Leadership sets the tone. If senior management pressures teams to meet quotas while glossing over deviations, culture deteriorates. If quality personnel are seen as "obstructive gatekeepers" or the “compliance police” instead of collaborative partners, resentment builds. If training focuses solely on SOPs without context or purpose, teams disengage.

The antidote is cultural integration—where quality is not a department, but a shared ethic. To repair this disconnect, organizations must treat culture as the foundation—not the fringe—of quality. Here’s how:

  • Model quality-driven behavior from the top: Executives and managers must visibly prioritize patient safety and quality compliance over production speed. Every decision should reflect a commitment to do the right thing, even when it takes more time, it’s inconvenient or costly.
  • Embed quality values into daily routines: Recognition programs, peer shout-outs, and meeting agendas should all celebrate vigilance, integrity, and teamwork.
  • Train beyond procedures: Ensure employees understand how their actions affect the end user. Real stories from clinicians or patients can be powerful reminders of why their work matters. The adage of “imagine your loved one as the patient” should permeate throughout the organization. Training must focus on the why, not just the how—to ensure understanding, not memorization.
  • Create psychological safety: Psychological safety must be engineered into the workplace, so that speaking up is encouraged, not feared. Encourage employees to speak openly about process weaknesses or observed deviations. Use postmortems and audits to learn—not punish.
  • Facilitate cross-functional accountability: The Quality Department shouldn’t be the sole owner of a quality culture. Production, design, and supply chain teams must all see themselves as co-owners of compliance. Although different teams and functional areas have unique talents and expertise that they bring to the table, each team should recognize their important role in quality as a whole and work together to ensure the products are safe, meet specifications and that when issues arise, they are identified and addressed.
  • Foster deliberate cross-functional dialogue—especially where roles overlap: Encourage regular, structured conversations between groups with intersecting responsibilities, such as R&D and Design/Quality, or Regulatory and Quality during design changes and recalls.
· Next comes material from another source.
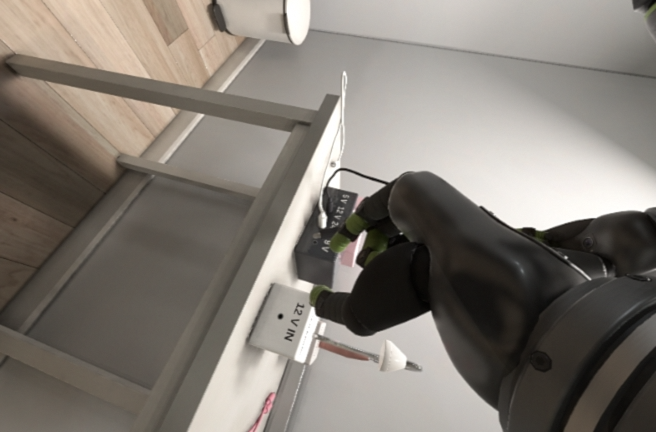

Break down silos by ensuring these teams jointly review risks, decisions, and process changes, so that no group operates in isolation or in competition. When teams share ownership of outcomes and communicate openly about overlapping duties, the organization moves from competing silos to a unified, patient-focused culture.
  • Monitor culture metrics alongside quality metrics: Internal surveys, feedback loops, and behavioral audits should be part of the QMS itself.
  • Recognize and celebrate the courageous: Recognition must flow to those who uphold compliance, not just those who meet quotas.
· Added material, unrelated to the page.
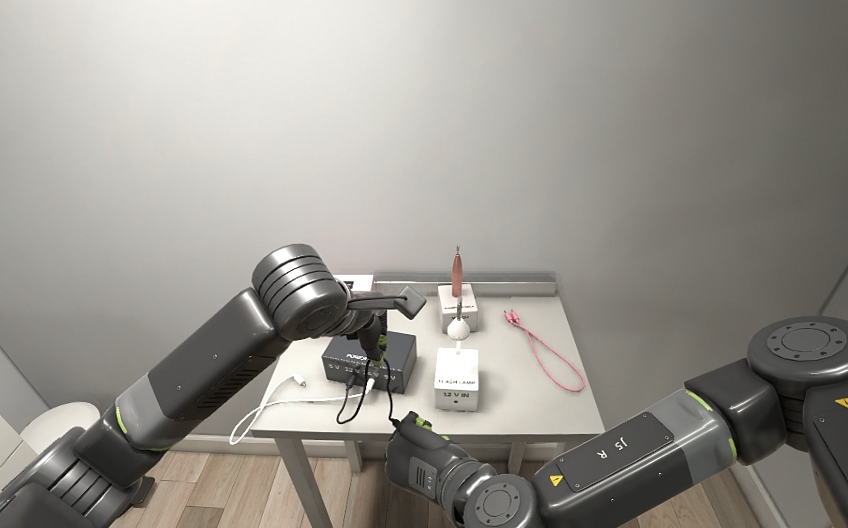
In the end, process is necessary. But without culture, it’s hollow. In medical device manufacturing, culture determines whether compliance is sustainable—or superficial. It's the invisible force behind every validated process, every inspection pass, every life saved.

In a field where actual lives depend on unseen decisions, the real regulator isn’t always the FDA—it’s the collective conscience of the organization. And that begins not with documentation, but with belief.

Culture doesn’t just eat process for lunch. It dictates whether lunch is safe to eat.